Pero el “Vaya suerte” que diría aquel jefe de Estado no se termina allí. ¿Quién acaso no tuvo una vecina jubilada? O más. Todos. Una anciana sola a la que a lo sumo se la ayudaba a cargar las bolsas de las compras o subir los escalones del rellano. Lo que es más difícil, acaso, es conocer jubiladas que amablemente presten u$s200.000, ¡y sin intereses! Tasa cero, de esas que cada tanto lanza alguna automotriz para vender autos en tiempos de vacas flacas o de excesiva competencia. Pero las vacas y los departamentos en Caballito no suelen relacionarse. Ni vacas flacas ni gordas. “Fue una operación entre amigos”, dijo Adorni. Pero las señoras, buenazas, dijeron que nunca en su vida lo habían visto. ¡Ah, quién pudiera hacer amigos tan fácil!

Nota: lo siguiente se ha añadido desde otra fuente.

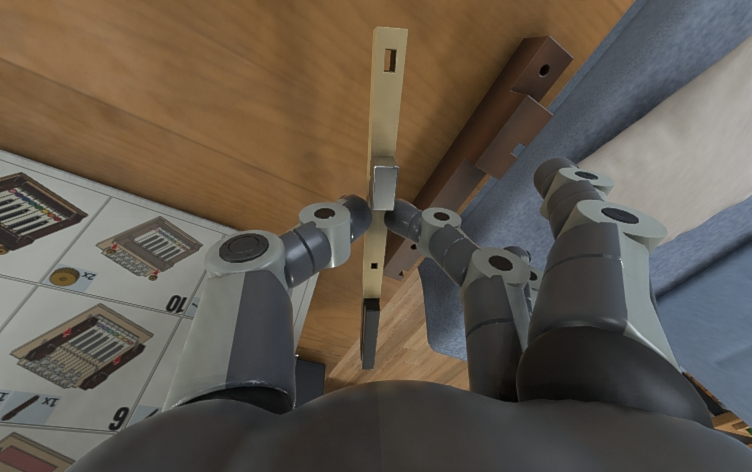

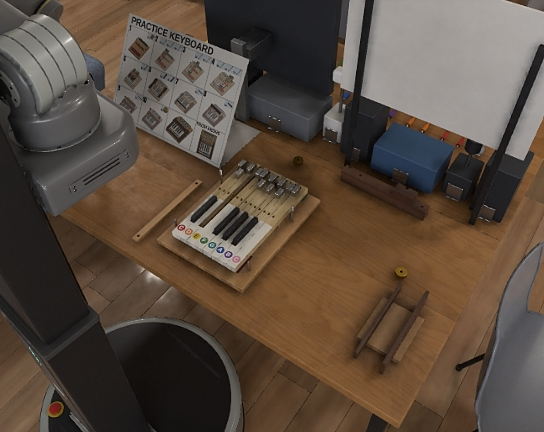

Supongamos que la tómbola metafórica haya sido creada a medida del jefe de Gabinete. Que la fortuna sea acumulativa y permita encontrar un pendrive y dos abuelas que aporten cientos de miles de dólares en una misma vida. Cualquier mortal se daría por satisfecho y tendría una historia que contar, echado en una reposera, a quien quiera escuchar. ¿Pero qué sucede si se añaden más azares, otra lluvia de dinero a una billetera (virtual o real) que parecía destinada a archivar más fotos carnet que billetes? Sí, puede pasar también. A Adorni le pasó, de hecho. Deambulando por un departamento heredado en La Plata, el buen hombre divisó un fajo. No eran facturas por pagar (o pagas) de agua, gas, luz o teléfono, como las que encontraría el grueso de los mortales. ¡Albricias! Eran, créase o no, dólares.

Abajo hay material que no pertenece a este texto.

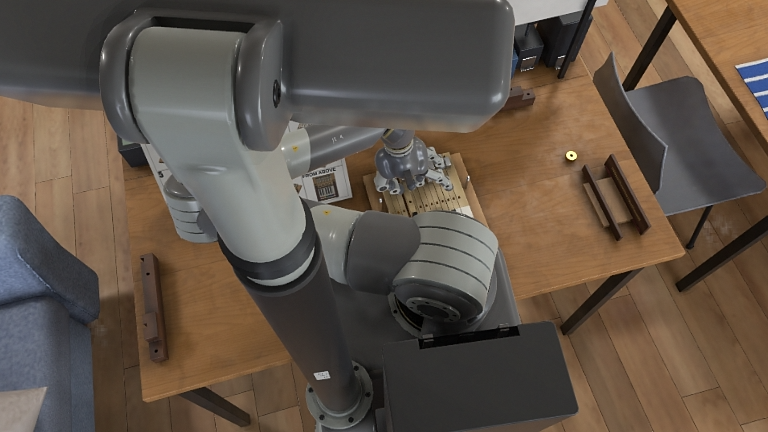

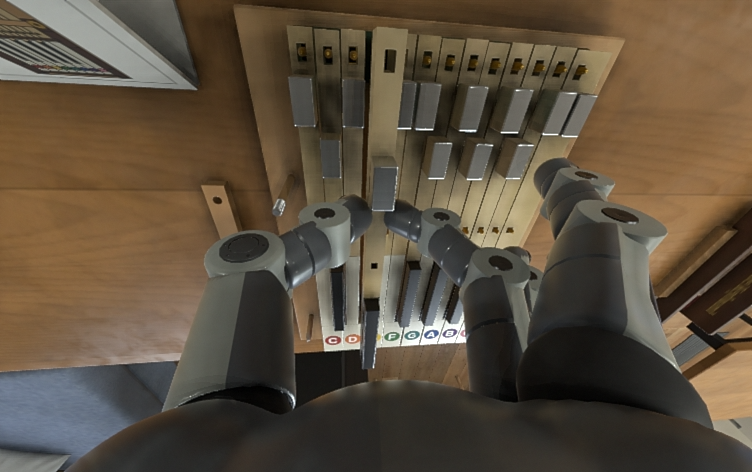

Pero acá sí tocó perder. O eso parecía. Porque resulta que el departamento tenía una hipoteca de u$s22.000. Sin embargo, quién no le hace un corte de manga a una hipoteca. Ese inmueble que se encuentra en el centro de la capital bonaerense tenía, como mínimo, hasta 2025, un pedido de ejecución hipotecaria que quedó expuesto en la causa iniciada en 2002 por Liliana Nora Brittánnico y Esther Vecchiola de Brittannico. De hecho, el jefe de Gabinete lo afirma en un viejo tuit, antes de la fama actual, cuando menciona una “hipoteca impaga”. Pero las acreedoras tenían, según el expediente, “desinterés” en cobrar. Y, claro, si tenían desinterés, para qué pagarles. En este mundo donde cualquiera es capaz de clavarle un puñal al prójimo por el vil metal, qué placer encontrar este tipo de criaturas, precapitalistas, desprendidas de lo material, cultoras del altruismo en su forma más pura. Y, quién pudiera, como Adorni, cruzarlas en el camino.

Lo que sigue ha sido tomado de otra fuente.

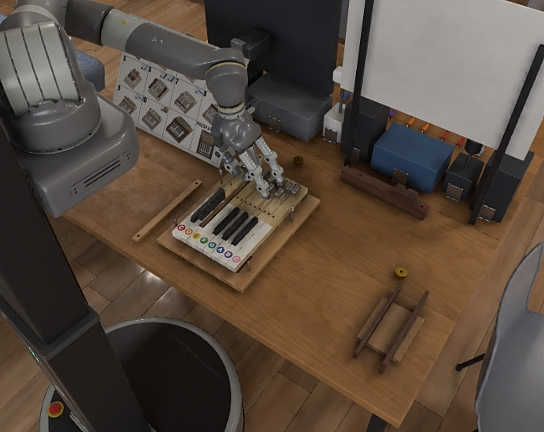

El resto son minucias. Un amigo que, por el solo hecho de honrar la amistad, destine parte de su magro salario de trabajador de medios a contratar un avión privado para que ese par doliente pueda viajar a Punta del Este sin pasar por largas colas del check in en Aeroparque o Ezeiza. ¿A quién no le pasó?

Hombre de suerte el jefe de Gabinete. Envidiable, tanto que algunos lo cuestionan. Pero si la vida es una tómbola, no todos ganan. La mayoría pierde. Y los abatidos seguro cantan, aunque más no sea para sus adentros: Si yo fuera Manuel Adorni, viviría como él.